Speech privacy (peach piracy) exists when a conversation cannot be understood even if it can be heard.
There are 4 levels of speech privacy; normal, confidential, inaudibility and none.
- Normal speech privacy exists when someone can only partially understand the telephone conversation or the meeting in an adjacent office cubical without having to stop, listen and concentrate on the conversation.
- Confidential speech privacy exists when you can only hear mumbling coming from the other side of the office partition. If you can occasionally make out a word, but you cannot understand the context or intent of the conversation then the conversation is confidential.
- Inaudibility exists when you have no idea that a person is speaking in the adjacent room.
- There is no speech privacy if you can actively participate, without trying, in the conversation being held in the adjacent work station or office.
So why is there always one individual on a floor or building who complains they do not have enough privacy even though their colleagues seem to be fine? This person thinks that speech from an adjacent office space (open plan or private) is obtrusive and annoying. What they are experiencing is a “signal to noise” ratio problem. The solution is to reduce the ratio for greater speech privacy.
The higher the signal (speech, phone ring, etc.) over the noise (partition sound reduction plus background noise) the more intrusive the sound will be. This ratio of signal to noise varies throughout a floor or building because the building system noise, traffic noise, HVAC system noise, and office equipment noise all vary throughout the floor. It would be similar to having different areas of the floor illuminated with 25 watt bulbs, 50 watt bulbs and 100 watt bulbs. Some individuals will feel that the lighting is too bright in their area while others will feel that it is too dark.

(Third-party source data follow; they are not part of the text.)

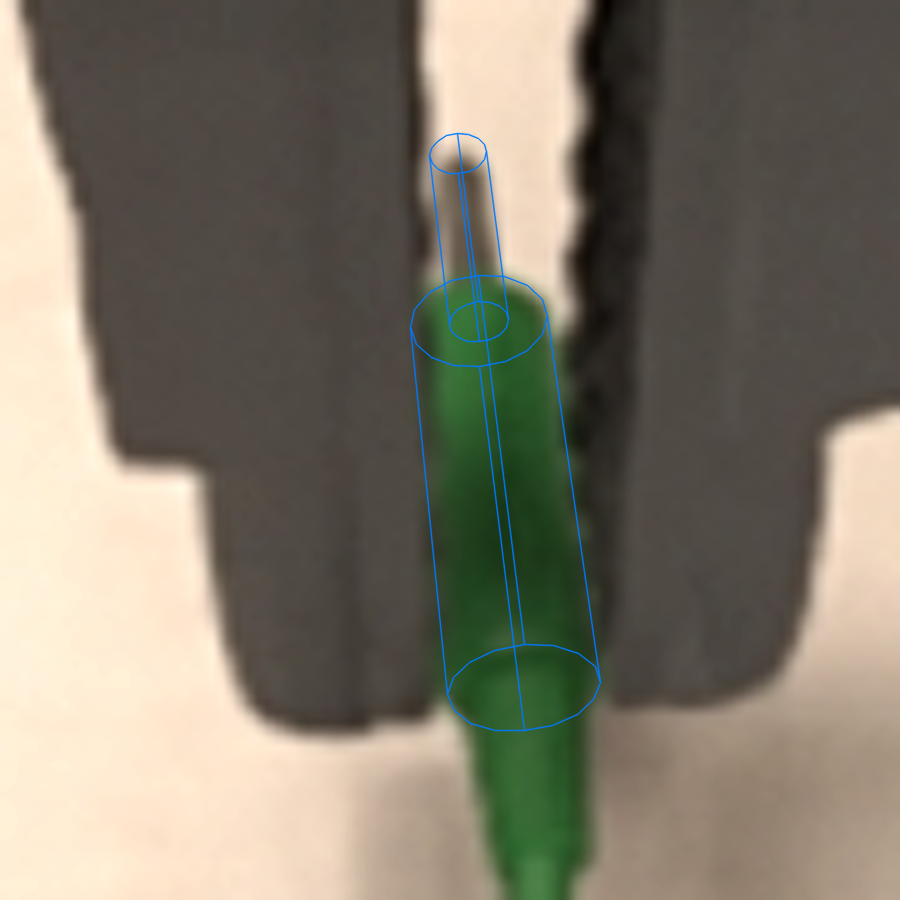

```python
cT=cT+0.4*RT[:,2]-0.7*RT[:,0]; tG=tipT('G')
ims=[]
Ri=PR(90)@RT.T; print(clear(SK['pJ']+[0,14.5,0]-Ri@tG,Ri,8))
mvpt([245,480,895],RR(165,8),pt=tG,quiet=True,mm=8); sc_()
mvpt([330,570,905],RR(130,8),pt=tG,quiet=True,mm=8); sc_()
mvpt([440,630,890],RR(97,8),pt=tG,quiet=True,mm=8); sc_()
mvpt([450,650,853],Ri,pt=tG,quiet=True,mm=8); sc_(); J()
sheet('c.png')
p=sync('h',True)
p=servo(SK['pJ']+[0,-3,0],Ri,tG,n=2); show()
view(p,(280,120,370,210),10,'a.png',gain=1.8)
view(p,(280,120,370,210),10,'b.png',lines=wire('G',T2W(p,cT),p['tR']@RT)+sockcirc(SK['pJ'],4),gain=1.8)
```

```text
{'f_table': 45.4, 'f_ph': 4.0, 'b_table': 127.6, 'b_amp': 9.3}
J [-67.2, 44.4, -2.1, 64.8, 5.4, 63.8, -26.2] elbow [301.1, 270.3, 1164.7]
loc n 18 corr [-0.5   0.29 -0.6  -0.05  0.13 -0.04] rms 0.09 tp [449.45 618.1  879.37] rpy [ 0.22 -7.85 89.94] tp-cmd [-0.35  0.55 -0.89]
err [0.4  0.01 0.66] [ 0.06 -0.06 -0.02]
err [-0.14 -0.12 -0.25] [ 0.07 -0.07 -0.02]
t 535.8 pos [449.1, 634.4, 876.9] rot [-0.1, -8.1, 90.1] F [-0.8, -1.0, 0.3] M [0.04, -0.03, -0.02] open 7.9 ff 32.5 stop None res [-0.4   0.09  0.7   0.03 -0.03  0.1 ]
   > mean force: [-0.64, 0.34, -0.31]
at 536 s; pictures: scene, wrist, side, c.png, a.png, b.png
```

Another important factor is that the quality or type of noise has an impact on its obtrusiveness. Individuals on speaker phones or people with naturally loud or boisterous voices can be particularly irritating.
A particularly boisterous worker could be quieted by a muzzle. But, while this may be an effective and inexpensive solution, it is not really practical. Improving the walls, office partition heights, and increasing background sound levels to a uniform level throughout the office space (sound masking) all significantly improve the perceived sound isolation within offices and speech is generally not as obtrusive.